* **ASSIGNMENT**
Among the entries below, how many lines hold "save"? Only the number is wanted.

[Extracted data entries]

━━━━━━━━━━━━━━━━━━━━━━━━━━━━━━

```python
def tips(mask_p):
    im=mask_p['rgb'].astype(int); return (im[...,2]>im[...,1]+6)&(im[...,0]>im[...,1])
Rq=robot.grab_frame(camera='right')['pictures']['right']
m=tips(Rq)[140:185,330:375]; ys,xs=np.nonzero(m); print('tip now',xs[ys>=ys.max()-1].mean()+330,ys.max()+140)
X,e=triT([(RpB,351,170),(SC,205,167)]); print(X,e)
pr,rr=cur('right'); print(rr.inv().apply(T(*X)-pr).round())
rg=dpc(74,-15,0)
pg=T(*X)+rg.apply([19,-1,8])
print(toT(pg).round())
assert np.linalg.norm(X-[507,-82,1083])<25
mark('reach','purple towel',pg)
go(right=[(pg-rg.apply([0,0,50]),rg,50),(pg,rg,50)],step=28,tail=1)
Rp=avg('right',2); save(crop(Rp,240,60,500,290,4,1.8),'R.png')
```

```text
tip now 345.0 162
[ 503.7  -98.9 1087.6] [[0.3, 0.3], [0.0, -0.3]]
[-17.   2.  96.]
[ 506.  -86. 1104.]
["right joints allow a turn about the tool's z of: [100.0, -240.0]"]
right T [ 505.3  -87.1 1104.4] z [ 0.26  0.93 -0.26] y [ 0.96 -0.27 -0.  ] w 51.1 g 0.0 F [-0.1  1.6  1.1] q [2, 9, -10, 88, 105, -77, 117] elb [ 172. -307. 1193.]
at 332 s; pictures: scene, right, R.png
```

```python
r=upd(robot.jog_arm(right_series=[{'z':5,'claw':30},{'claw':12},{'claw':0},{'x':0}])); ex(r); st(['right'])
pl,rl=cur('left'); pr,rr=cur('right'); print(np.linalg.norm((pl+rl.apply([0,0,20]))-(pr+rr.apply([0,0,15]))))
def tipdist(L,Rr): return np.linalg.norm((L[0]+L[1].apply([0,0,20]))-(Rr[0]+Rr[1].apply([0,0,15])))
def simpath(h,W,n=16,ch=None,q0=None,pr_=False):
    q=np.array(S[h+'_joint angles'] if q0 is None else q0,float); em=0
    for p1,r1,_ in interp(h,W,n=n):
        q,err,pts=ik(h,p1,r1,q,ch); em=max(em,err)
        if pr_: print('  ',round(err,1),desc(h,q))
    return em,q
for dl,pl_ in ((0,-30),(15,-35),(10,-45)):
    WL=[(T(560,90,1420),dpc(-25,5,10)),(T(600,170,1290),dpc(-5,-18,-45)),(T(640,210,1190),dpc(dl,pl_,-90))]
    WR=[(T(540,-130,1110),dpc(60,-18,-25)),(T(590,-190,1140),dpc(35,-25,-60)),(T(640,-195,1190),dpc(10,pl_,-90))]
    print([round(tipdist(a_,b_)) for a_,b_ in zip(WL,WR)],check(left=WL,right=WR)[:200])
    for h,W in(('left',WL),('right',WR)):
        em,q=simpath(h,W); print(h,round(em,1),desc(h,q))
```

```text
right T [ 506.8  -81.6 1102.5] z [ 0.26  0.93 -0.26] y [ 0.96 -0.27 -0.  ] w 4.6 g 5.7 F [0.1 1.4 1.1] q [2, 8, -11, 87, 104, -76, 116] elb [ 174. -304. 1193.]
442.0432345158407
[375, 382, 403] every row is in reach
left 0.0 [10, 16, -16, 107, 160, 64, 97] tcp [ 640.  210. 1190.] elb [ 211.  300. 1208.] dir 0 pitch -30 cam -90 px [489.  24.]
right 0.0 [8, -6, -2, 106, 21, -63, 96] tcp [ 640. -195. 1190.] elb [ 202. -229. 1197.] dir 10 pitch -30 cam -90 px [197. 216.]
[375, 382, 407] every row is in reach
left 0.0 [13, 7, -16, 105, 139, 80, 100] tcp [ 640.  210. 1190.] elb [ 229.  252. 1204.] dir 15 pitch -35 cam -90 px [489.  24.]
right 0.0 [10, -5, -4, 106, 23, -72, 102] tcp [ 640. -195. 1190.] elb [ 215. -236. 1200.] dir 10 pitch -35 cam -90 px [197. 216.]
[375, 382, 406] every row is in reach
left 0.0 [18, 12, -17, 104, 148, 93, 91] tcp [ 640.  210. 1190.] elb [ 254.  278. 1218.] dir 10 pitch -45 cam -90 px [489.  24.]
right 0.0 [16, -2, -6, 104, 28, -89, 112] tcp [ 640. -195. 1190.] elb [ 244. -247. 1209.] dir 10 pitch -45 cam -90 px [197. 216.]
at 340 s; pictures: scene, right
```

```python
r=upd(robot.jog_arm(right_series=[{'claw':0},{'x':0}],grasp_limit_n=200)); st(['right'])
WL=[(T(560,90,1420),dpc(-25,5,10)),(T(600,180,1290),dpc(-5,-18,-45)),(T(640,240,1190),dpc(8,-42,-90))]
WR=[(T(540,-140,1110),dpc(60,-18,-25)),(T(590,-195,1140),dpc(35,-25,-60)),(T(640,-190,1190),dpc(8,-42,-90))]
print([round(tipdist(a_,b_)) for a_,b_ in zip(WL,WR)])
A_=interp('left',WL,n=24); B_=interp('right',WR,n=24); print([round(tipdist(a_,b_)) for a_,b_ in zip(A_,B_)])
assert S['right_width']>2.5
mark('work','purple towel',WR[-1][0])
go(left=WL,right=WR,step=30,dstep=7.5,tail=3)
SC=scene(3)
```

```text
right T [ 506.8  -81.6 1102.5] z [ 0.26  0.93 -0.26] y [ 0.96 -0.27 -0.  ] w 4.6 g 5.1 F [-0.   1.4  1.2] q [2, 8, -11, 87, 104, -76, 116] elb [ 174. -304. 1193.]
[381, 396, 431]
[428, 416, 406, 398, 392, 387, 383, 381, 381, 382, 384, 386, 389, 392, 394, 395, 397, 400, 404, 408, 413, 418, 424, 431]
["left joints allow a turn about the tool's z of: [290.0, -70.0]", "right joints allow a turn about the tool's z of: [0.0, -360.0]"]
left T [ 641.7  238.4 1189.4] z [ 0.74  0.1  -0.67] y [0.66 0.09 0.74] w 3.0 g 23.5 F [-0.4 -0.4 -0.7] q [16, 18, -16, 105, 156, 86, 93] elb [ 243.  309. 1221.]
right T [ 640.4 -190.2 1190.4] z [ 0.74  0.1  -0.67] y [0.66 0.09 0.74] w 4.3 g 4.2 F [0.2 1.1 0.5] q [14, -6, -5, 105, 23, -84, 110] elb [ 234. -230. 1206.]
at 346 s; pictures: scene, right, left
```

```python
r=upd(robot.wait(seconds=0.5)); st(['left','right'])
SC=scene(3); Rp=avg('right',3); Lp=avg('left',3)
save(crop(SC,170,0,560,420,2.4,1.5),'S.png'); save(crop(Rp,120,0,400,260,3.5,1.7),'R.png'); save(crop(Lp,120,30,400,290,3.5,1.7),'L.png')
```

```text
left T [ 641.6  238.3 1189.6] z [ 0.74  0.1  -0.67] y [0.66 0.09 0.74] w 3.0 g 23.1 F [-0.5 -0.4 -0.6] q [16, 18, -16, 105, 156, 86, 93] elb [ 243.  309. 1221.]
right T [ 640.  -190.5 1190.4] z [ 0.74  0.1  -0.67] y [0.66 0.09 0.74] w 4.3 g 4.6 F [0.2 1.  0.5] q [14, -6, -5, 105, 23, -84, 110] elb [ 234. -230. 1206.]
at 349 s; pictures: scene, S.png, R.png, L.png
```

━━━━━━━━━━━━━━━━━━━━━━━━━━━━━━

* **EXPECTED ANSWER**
2